Delivery, use and therapeutic applications of the crispr-cas systems and compositions for hbv and viral diseases and disorders
Abstract
The invention provides for delivery, engineering and optimization of systems, methods, and compositions for manipulation of sequences and/or activities of target sequences. Provided are delivery systems and tissues or organ which are targeted as sites for delivery. Also provided are vectors and vector systems some of which encode one or more components of a CRISPR complex, as well as methods for the design and use of such vectors. Also provided are methods of directing CRISPR complex formation in eukaryotic cells to ensure enhanced specificity for target recognition and avoidance of toxicity and to edit or modify a target site in a genomic locus of interest to alter or improve the status of a disease or a condition.
Claims
exact text as granted — not AI-modifiedWhat is claimed is:
1 . A composition comprising:
(A)—I. a CRISPR-Cas system RNA polynucleotide sequence, wherein the polynucleotide sequence comprises:
(a) a guide sequence capable of hybridizing to a target HBV sequence in a eukaryotic cell,
(b) a tracr mate sequence, and
(c) a tracr sequence, and
II. a polynucleotide sequence encoding a CRISPR enzyme, optionally comprising at least one or more nuclear localization sequences, wherein (a), (b) and (c) are arranged in a 5′ to 3′ orientation, wherein when transcribed, the tracr mate sequence hybridizes to the tracr sequence and the guide sequence directs sequence-specific binding of a CRISPR complex to the target HBV sequence, and wherein the CRISPR complex comprises the CRISPR enzyme complexed with (1) the guide sequence that is hybridized or hybridizable to the target HBV sequence, and (2) the tracr mate sequence that is hybridized or hybridizable to the tracr sequence and the polynucleotide sequence encoding a CRISPR enzyme is DNA or RNA, or (B) I. polynucleotides comprising:
(a) a guide sequence capable of hybridizing to a target HBV sequence in a eukaryotic cell, and
(b) at least one or more tracr mate sequences,
II. a polynucleotide sequence encoding a CRISPR enzyme, and III. a polynucleotide sequence comprising a tracr sequence, wherein when transcribed, the tracr mate sequence hybridizes to the tracr sequence and the guide sequence directs sequence-specific binding of a CRISPR complex to the target hepatitis B virus (HBV) sequence, and wherein the composition the CRISPR complex comprises the CRISPR enzyme complexed with (1) the guide sequence that is hybridized or hybridizable to the target HBV sequence, and (2) the tracr mate sequence that is hybridized or hybridizable to the tracr sequence, and the polynucleotide sequence encoding a CRISPR enzyme is DNA or RNA; whereby the composition edits an HBV sequence in a gene or genome.

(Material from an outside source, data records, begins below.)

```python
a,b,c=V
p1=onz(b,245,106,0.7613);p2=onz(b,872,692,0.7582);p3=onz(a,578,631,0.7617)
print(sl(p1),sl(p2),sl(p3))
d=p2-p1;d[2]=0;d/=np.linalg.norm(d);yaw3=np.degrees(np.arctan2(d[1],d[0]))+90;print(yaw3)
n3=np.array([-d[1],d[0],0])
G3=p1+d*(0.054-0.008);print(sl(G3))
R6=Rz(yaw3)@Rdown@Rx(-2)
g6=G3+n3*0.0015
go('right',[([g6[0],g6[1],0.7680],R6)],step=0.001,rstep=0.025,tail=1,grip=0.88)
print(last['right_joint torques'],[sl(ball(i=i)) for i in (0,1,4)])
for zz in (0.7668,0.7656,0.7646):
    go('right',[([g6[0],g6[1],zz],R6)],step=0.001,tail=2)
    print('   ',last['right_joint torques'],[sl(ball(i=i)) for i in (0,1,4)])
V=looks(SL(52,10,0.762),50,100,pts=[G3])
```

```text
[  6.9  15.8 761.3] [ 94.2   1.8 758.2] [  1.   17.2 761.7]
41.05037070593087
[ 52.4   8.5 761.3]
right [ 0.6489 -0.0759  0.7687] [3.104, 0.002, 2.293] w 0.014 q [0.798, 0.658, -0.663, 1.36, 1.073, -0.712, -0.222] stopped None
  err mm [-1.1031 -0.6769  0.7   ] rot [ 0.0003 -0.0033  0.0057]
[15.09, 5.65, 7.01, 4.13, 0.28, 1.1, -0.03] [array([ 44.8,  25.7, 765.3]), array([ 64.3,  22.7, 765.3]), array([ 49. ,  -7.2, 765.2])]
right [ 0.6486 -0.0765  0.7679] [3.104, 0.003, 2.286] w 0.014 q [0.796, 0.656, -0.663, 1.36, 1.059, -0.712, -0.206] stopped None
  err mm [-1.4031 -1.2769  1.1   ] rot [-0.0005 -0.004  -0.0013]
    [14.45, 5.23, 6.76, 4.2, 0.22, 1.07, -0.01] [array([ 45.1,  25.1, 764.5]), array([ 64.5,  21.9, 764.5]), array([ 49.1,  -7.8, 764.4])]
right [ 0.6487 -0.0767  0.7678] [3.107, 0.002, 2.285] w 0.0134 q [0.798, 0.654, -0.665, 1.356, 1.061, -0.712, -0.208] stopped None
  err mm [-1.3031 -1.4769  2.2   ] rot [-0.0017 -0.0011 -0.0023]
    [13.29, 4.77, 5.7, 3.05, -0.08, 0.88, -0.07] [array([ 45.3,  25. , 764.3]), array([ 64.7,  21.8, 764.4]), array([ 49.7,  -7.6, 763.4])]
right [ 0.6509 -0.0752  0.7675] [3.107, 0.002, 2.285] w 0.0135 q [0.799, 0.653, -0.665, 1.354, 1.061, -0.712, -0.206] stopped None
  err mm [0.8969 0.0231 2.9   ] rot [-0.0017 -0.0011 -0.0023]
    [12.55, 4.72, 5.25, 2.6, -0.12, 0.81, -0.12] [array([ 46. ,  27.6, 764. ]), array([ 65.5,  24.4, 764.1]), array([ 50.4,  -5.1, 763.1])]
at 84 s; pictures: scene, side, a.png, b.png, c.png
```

2 . The composition of claim 1 , wherein when present as RNA within the cell the guide sequence is capable of hybridizing to a sequence of the target viral nucleic acid which is comprised in an episomal nucleic acid molecule which is not integrated into the genome of the organism and wherein said manipulation is a manipulation of the episomal viral nucleic acid molecule, preferably wherein the episomal nucleic acid molecule is a double-stranded DNA polynucleotide molecule.

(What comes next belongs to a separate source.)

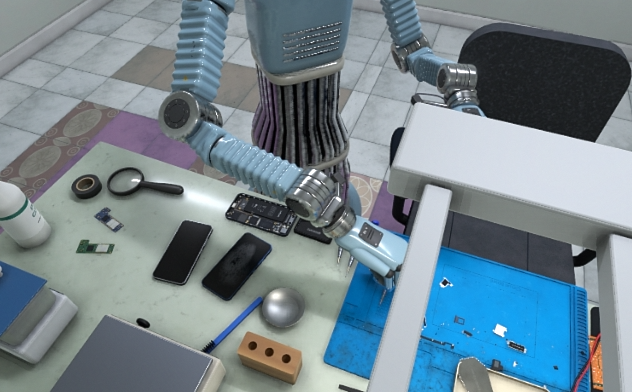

3 . The composition of claim 2 , wherein the episomal viral nucleic acid molecule is a covalently closed circular DNA (cccDNA).
4 . The composition of claim 2 , wherein the CRISPR/Cas complex is capable of reducing the amount of episomal viral nucleic acid molecule in a cell of the organism compared to the amount of episomal viral nucleic acid molecule in a cell of the organism in the absence of providing the complex.

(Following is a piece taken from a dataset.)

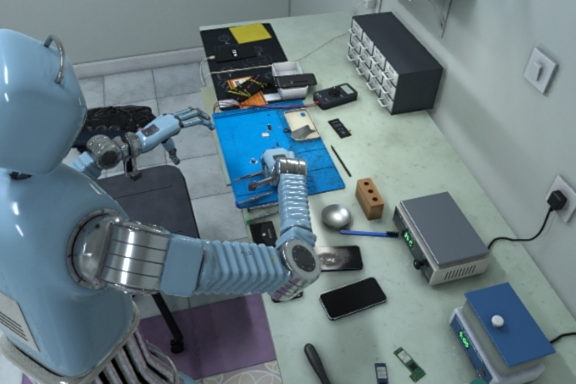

5 . The composition of claim 2 , wherein the CRISPR/Cas complex is capable of manipulating the episomal nucleic acid molecule to promote degradation of the episomal nucleic acid molecule.
6 . The composition of claim 1 , wherein when present as RNA within in the cell the guide sequence is capable of hybridizing to a sequence of the target viral nucleic acid which is integrated into the genome of the organism and wherein said manipulation is a manipulation of the integrated target nucleic acid.
7 . The composition of claim 6 , wherein when formed within the cell the CRISPR/Cas complex is capable of manipulating the integrated nucleic acid to promote excision of all or part of the target viral nucleic acid from the genome of the organism.
8 . The composition of claim 6 , wherein said at least one target viral nucleic acid is comprised in a double-stranded DNA polynucleotide cccDNA molecule and/or viral DNA integrated into the genome of the organism and wherein said manipulation of the at least one target viral nucleic acid by the CRISPR-Cas complex comprises cleavage of viral cccDNA and/or integrated viral DNA.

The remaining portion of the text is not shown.